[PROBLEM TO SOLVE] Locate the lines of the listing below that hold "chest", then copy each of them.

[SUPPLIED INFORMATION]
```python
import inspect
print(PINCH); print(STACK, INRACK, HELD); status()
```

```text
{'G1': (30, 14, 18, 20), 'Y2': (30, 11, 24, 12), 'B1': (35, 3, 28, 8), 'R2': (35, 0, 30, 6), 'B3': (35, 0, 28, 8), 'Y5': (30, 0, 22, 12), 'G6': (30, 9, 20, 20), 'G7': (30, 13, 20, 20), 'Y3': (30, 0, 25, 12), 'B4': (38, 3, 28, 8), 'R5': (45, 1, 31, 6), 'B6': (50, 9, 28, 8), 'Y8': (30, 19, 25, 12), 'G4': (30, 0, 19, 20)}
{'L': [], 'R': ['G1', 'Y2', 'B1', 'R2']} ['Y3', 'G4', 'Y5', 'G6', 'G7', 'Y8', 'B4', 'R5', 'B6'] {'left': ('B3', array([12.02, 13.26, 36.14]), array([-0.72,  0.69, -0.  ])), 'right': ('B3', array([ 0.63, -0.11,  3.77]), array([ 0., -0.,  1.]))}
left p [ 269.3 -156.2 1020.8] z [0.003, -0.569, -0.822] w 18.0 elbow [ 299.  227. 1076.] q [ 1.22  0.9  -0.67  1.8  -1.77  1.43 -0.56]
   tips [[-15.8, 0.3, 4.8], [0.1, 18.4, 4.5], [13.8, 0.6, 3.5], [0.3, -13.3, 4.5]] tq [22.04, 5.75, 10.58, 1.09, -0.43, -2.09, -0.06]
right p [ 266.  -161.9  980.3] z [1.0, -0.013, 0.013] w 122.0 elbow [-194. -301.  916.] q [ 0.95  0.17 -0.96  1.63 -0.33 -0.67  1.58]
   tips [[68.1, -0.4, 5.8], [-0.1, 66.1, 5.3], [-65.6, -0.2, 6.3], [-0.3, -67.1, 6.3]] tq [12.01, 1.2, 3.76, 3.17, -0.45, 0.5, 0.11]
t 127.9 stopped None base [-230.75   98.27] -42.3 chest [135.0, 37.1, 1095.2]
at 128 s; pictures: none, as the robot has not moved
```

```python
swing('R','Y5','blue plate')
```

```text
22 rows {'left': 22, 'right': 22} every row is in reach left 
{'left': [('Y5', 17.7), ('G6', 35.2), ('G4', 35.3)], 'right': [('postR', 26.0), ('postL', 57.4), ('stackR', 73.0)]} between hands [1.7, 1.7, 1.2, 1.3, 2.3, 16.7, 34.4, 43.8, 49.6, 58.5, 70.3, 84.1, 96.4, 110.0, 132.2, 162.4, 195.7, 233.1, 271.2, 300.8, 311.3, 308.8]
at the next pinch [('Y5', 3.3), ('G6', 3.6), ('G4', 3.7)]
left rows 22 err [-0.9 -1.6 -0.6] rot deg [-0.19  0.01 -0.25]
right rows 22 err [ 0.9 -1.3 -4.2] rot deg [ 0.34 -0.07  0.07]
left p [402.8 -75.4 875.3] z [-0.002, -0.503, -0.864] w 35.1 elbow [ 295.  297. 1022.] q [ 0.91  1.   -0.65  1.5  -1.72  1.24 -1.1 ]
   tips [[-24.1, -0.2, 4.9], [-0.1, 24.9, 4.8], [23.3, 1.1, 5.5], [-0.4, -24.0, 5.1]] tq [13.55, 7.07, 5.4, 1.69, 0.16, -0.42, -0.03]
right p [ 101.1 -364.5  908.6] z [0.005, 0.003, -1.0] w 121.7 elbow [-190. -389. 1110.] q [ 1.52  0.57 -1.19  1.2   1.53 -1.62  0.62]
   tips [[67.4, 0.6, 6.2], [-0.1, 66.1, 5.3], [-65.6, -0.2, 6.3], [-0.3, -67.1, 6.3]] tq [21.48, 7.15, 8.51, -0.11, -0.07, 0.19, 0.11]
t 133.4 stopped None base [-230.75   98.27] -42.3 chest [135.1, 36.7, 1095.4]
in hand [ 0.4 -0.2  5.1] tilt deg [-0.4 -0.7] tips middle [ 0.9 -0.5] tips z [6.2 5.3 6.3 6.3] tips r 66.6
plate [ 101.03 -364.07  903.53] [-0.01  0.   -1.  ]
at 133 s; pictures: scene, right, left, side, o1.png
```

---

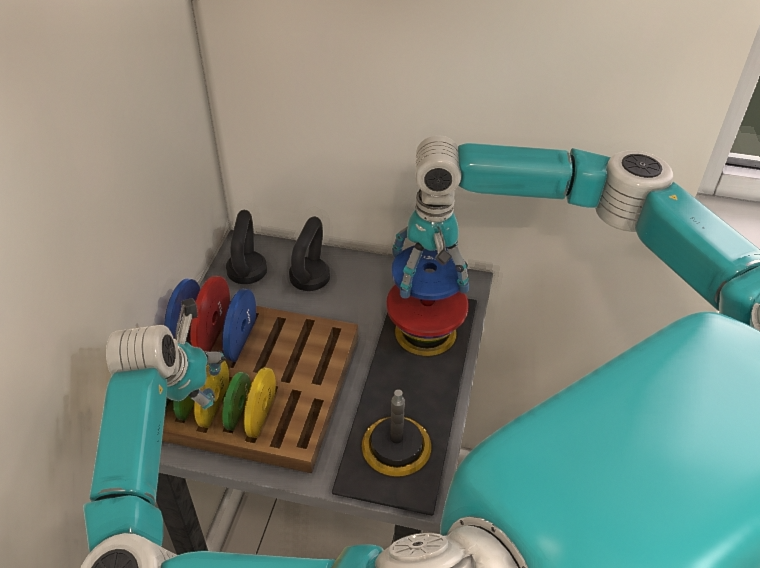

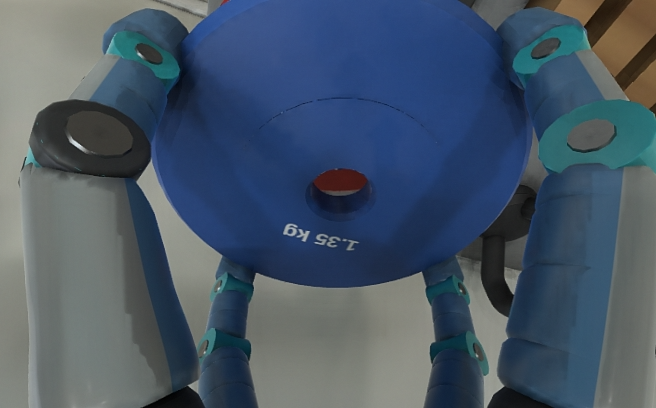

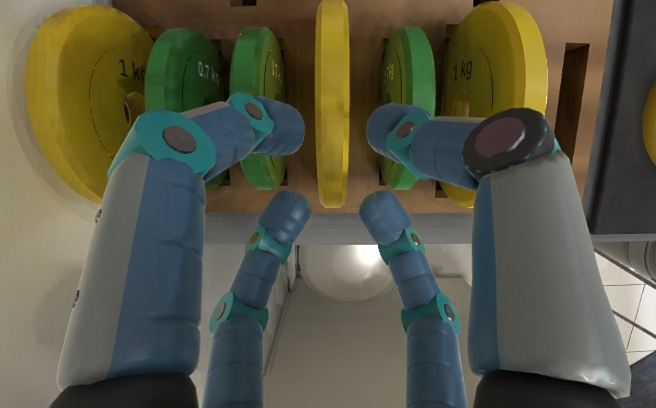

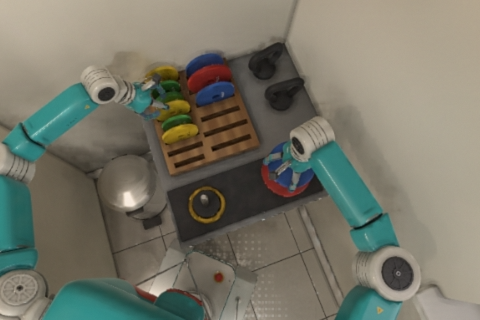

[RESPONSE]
t 127.9 stopped None base [-230.75   98.27] -42.3 chest [135.0, 37.1, 1095.2]
t 133.4 stopped None base [-230.75   98.27] -42.3 chest [135.1, 36.7, 1095.4]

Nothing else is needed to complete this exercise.